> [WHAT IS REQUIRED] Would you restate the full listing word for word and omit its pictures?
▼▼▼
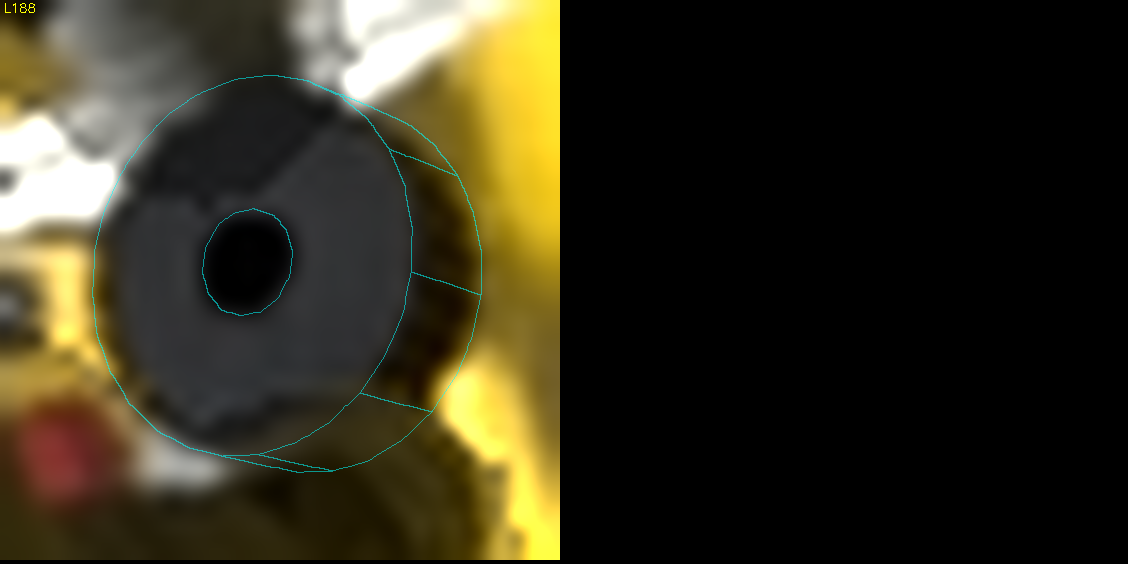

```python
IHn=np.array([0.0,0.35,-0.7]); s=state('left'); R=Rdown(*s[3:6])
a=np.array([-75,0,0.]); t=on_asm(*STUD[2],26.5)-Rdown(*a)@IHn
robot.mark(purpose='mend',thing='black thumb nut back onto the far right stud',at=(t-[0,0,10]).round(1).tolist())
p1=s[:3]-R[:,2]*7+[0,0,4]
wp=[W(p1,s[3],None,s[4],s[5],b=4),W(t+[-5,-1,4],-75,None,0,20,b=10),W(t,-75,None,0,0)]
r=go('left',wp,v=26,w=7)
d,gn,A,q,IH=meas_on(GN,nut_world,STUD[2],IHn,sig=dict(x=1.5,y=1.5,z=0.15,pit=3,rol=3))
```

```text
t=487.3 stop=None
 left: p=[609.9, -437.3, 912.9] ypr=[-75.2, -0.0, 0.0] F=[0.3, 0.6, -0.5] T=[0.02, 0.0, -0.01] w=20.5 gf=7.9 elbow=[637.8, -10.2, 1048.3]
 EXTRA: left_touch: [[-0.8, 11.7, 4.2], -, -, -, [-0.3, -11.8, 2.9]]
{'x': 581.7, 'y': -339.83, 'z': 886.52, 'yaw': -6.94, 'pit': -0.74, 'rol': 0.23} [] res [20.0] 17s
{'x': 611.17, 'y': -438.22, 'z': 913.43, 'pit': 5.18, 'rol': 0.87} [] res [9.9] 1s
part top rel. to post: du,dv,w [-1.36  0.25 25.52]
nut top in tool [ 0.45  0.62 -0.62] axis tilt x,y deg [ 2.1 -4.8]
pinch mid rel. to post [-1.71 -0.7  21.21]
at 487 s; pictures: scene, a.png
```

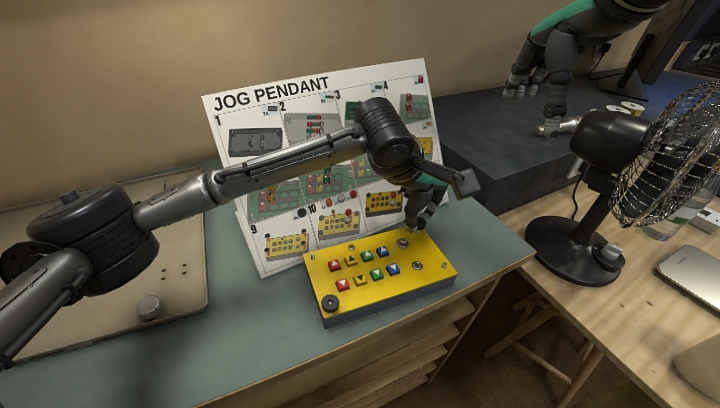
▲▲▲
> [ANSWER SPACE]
```python
IHn=np.array([0.0,0.35,-0.7]); s=state('left'); R=Rdown(*s[3:6])
a=np.array([-75,0,0.]); t=on_asm(*STUD[2],26.5)-Rdown(*a)@IHn
robot.mark(purpose='mend',thing='black thumb nut back onto the far right stud',at=(t-[0,0,10]).round(1).tolist())
p1=s[:3]-R[:,2]*7+[0,0,4]
wp=[W(p1,s[3],None,s[4],s[5],b=4),W(t+[-5,-1,4],-75,None,0,20,b=10),W(t,-75,None,0,0)]
r=go('left',wp,v=26,w=7)
d,gn,A,q,IH=meas_on(GN,nut_world,STUD[2],IHn,sig=dict(x=1.5,y=1.5,z=0.15,pit=3,rol=3))
```

```text
t=487.3 stop=None
 left: p=[609.9, -437.3, 912.9] ypr=[-75.2, -0.0, 0.0] F=[0.3, 0.6, -0.5] T=[0.02, 0.0, -0.01] w=20.5 gf=7.9 elbow=[637.8, -10.2, 1048.3]
 EXTRA: left_touch: [[-0.8, 11.7, 4.2], -, -, -, [-0.3, -11.8, 2.9]]
{'x': 581.7, 'y': -339.83, 'z': 886.52, 'yaw': -6.94, 'pit': -0.74, 'rol': 0.23} [] res [20.0] 17s
{'x': 611.17, 'y': -438.22, 'z': 913.43, 'pit': 5.18, 'rol': 0.87} [] res [9.9] 1s
part top rel. to post: du,dv,w [-1.36  0.25 25.52]
nut top in tool [ 0.45  0.62 -0.62] axis tilt x,y deg [ 2.1 -4.8]
pinch mid rel. to post [-1.71 -0.7  21.21]
at 487 s; pictures: scene, a.png
```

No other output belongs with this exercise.